I have a large set of names (millions in number). Each of them has a first name, an optional middle name, and a lastname. I need to encode these names into a number that uniquely represents the names. The encoding should be one-one, that is a name should be associated with only one number, and a number should be associated with only one name.
What is a smart way of encoding this? I know it is easy to tag each alphabet of the name according to its position in the alphabet set (a-> 1, b->2.. and so on) and so a name like Deepa would get -> 455161, but again here I cannot make out if the '16' is really 16 or a combination of 1 and 6.
So, I am looking for a smart way of encoding the names.
Furthermore, the encoding should be such that the number of digits in the output numeral for any name should have fixed number of digits, i.e., it should be independent of the length.
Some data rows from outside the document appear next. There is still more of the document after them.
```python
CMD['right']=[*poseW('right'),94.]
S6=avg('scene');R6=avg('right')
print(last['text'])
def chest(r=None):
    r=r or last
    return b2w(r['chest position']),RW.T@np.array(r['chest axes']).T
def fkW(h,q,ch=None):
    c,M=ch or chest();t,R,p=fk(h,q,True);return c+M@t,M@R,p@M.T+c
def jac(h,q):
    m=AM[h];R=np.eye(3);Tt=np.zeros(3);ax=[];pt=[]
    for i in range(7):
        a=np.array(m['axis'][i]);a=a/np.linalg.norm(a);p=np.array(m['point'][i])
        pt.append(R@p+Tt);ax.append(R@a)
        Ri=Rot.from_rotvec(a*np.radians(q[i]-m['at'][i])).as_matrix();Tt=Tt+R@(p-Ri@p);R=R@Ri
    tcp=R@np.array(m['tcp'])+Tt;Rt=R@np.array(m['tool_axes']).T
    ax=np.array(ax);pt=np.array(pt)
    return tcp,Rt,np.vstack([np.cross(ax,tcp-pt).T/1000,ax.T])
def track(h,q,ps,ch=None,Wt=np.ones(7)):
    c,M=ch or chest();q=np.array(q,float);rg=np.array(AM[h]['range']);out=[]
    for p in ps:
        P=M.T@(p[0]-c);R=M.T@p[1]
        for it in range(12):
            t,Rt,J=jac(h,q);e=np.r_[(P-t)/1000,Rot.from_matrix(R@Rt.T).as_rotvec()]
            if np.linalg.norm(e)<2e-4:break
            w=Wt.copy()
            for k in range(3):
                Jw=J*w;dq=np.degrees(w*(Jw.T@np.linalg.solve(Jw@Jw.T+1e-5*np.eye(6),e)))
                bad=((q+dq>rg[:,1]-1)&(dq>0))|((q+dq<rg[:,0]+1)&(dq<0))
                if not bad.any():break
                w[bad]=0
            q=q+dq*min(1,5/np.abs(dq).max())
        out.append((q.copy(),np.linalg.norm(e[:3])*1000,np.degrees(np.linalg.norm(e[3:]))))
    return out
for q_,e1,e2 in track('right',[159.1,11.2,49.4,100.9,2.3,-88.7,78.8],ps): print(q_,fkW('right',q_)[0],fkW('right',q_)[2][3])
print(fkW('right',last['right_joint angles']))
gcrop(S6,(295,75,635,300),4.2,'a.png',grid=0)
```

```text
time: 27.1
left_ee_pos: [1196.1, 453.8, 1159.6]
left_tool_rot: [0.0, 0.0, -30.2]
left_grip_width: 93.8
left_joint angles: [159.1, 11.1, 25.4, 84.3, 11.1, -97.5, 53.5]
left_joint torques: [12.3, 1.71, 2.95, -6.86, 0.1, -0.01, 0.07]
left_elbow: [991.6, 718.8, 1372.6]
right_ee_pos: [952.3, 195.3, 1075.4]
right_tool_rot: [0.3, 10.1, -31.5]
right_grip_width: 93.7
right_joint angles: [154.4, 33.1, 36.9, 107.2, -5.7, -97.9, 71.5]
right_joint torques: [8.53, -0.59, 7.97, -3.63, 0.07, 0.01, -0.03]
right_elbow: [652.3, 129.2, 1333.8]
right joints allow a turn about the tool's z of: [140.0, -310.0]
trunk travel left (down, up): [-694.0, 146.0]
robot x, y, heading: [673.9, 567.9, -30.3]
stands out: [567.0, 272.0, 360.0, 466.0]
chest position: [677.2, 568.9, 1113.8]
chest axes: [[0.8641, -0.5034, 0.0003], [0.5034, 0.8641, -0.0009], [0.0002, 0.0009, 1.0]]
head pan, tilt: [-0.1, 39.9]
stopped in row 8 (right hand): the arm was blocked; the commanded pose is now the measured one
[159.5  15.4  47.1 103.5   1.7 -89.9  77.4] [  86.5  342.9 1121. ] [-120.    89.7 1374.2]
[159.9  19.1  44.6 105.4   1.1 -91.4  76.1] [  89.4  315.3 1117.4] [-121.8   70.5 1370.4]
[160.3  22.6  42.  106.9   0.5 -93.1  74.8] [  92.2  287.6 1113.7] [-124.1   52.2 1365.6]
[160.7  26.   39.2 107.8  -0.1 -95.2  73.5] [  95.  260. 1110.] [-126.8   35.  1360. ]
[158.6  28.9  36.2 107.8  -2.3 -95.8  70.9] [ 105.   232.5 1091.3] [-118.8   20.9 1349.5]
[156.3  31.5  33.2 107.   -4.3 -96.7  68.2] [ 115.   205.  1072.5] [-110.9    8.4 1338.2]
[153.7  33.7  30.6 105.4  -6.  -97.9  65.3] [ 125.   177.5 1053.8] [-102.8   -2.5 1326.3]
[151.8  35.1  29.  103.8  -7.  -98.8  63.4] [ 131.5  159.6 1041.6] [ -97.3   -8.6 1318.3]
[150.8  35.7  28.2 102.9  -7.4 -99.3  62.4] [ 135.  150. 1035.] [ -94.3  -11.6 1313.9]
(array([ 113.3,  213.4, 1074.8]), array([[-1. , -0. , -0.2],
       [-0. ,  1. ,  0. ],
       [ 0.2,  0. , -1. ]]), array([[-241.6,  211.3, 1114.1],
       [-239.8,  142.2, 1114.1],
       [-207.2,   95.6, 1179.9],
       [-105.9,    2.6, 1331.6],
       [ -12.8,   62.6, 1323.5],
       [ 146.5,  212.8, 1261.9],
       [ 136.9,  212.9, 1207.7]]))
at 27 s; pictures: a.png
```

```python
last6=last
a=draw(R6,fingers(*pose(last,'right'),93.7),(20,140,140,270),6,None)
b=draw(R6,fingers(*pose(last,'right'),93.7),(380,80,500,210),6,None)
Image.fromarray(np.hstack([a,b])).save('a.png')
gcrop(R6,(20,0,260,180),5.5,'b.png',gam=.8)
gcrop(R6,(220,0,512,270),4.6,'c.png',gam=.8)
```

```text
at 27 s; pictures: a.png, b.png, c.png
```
Is this possible?
Thanks
Abhishek S
To get the same width numbers, can't you just zero-pad on the left?
Some options:
Sort them. Count them. The 10th name is number 10.
Treat each character as a digit in a base 26 (case insensitive, no
digits) or 52 (case significant, no digits) or 36 (case insensitive
with digits) or 62 (case sensitive with digits) number. Compute the
value in an int. EG, for a name of "abc", you'd have 0 * 26^2 + 1 *
26^1 + 2 * 20^0. Sometimes Chinese names may use digits to indicate tonality.
Use a "perfect hashing" scheme: http://en.wikipedia.org/wiki/Perfect_hash_function
This one's mostly suggested in fun: use goedel numbering :). So
"abc" would be 2^0 * 3^1 * 5^2 - it's a product of powers of primes.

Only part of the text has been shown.